En 1907, Paul Weiss fut nommé Ingénieur en Chef des Mines, en 1910, secrétaire du Conseil Général des Mines, et en 1911 Professeur de Législation à l'Ecole Supérieure des Mines. Après sa thèse de doctorat sur l'exploitation des Mines par l'Etat, il publia plusieurs études sur la législation minière et hydraulique. Ses élèves l'appellaient affectueusement « le Marquis de la Procédure ». Son action au Ministère s'est caractérisée par un effort constant et couronné de succès pour l'accroissement de la production charbonnière nationale ainsi que par des dispositions hardies pour la mise en oeuvre de nos ressources hydro-électriques. Comme le disaient alors les critiques : « il capturait les chevaux sauvages » de nos montagnes.

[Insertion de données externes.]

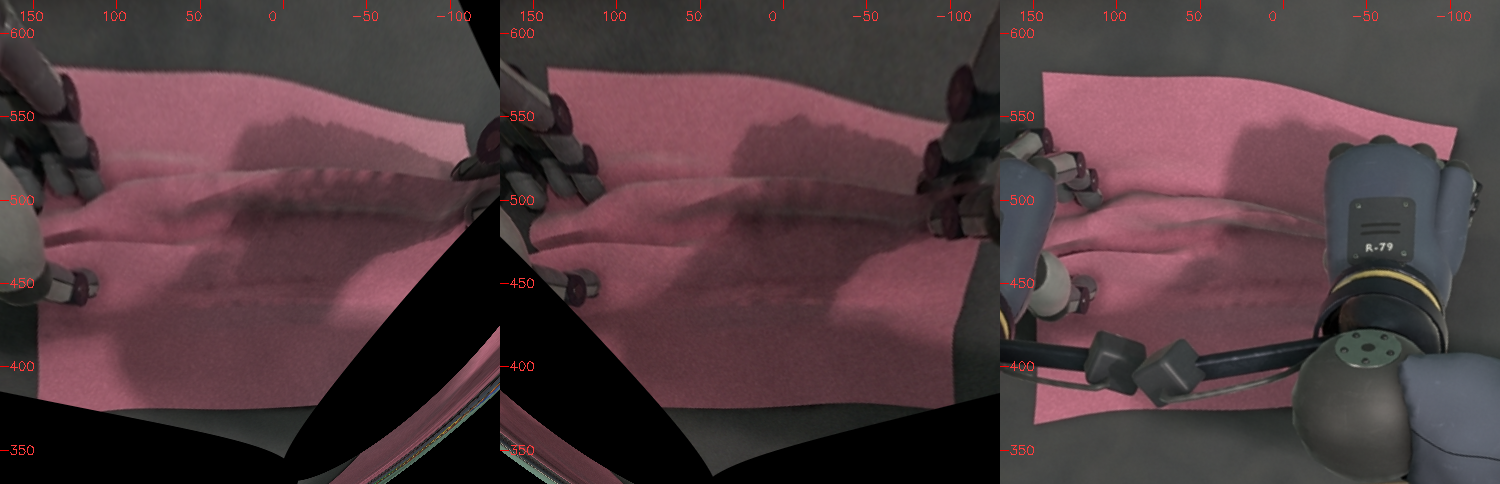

Quand la Première Guerre Mondiale éclata, Paul Weiss fut chargé d'assurer le ravitaillement en charbon de la population et des usines. Nos mines étaient partiellement envahies. Il comprit toute l'importance de l'aide économique anglaise et fut chargé de mission, en qualité de lieutenant-colonel d'artillerie, auprès des autorités militaires anglaises pour toutes les questions concernant la remise en état des houillères du Pas-de-Calais, au fur et à mesure de leur dégagement. Il fut également accrédité auprès du Général en chef des armées anglaises pour assurer la liaison avec les services britanniques d'inventions relatives à tous nouveaux procédés de guerre.

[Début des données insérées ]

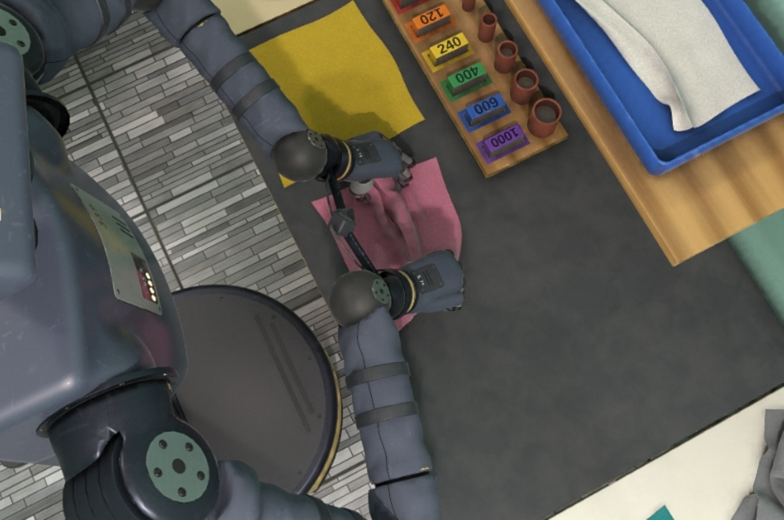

Passons à l'oeuvre industrielle privée de Paul Weiss. Il l'inaugura en 1918 en développant et reconstruisant les gisements de Vicoine-Noeux et Drocourt, tout en cherchant de nouvelles utilisations pour ses charbons. Il construisit à Beuvry et Drocourt deux puissantes centrales électriques ainsi que d'importantes batteries de fours à coke capables de produire 500 000 tonnes par an. Il prévit la future importance d'une industrie chimique où le charbon interviendrait comme matière première, soit directement, soit par la voie intermédiaire des sous-produits des fours à coke : gaz, goudrons et premiers dérivés. Il participa donc à plusieurs Sociétés fondées à cet effet. Même activité en Lorraine. Sous son impulsion, le bel ensemble minier Sarre et Moselle qui avait dû être abandonné aux Allemands, revint à titre d'indemnité partielle aux Houillères Françaises. Un million de tonnes sous la gestion allemande. Trois millions de tonnes en 1938 sous la gestion française à laquelle il prend part. La grande centrale électrique de Sarre et Moselle qui porte le nom de Paul Weiss fait encore aujourd'hui figure de proue dans l'équipement électrique de la Lorraine.
Mais si la mine était la passion de Paul Weiss, le mineur était aussi l'objet de tous ses soins. Il aimait à développer chez les jeunes ingénieurs l'esprit de prévision et de réalisation qui était sa marque propre. Il tenait à leur assurer des avantages qui leur permettaient de mener une existence digne, exempte de soucis d'avenir. Il voulait également que les ouvriers mineurs fussent des ouvriers privilégiés et poussa tout un ensemble de logements, d'assurances et de retraites dont l'esprit singulièrement en avance sur son temps n'était autre que celui qui anime aujourd'hui toute la législation sociale.
Au total disons que Paul Weiss a représenté par excellence le Grand Mineur de son temps.